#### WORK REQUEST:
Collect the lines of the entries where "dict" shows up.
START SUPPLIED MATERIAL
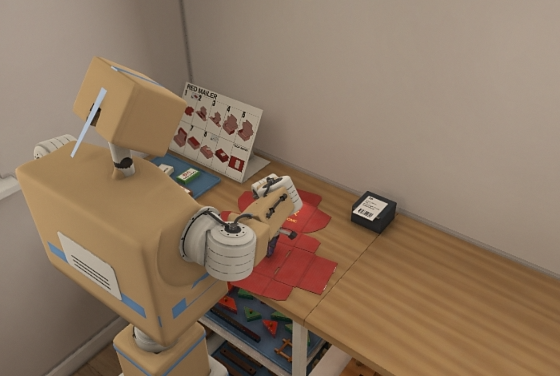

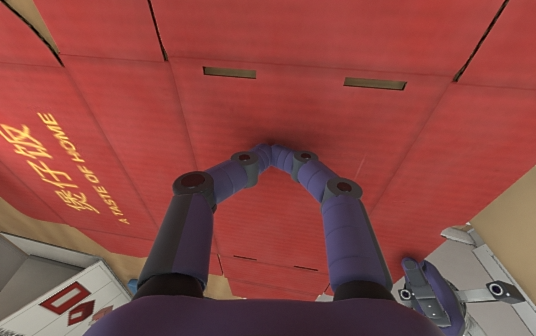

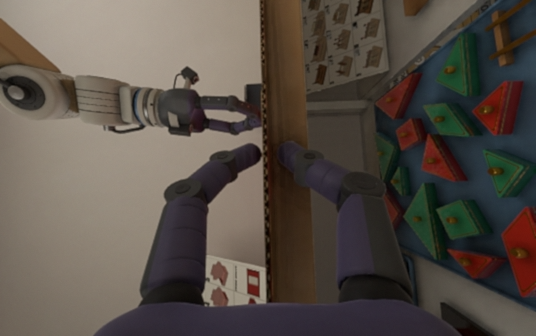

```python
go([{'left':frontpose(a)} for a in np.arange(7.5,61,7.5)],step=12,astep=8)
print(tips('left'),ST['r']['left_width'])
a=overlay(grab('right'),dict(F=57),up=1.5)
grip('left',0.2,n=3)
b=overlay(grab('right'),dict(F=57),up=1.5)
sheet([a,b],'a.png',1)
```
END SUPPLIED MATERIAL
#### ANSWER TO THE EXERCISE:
a=overlay(grab('right'),dict(F=57),up=1.5)
b=overlay(grab('right'),dict(F=57),up=1.5)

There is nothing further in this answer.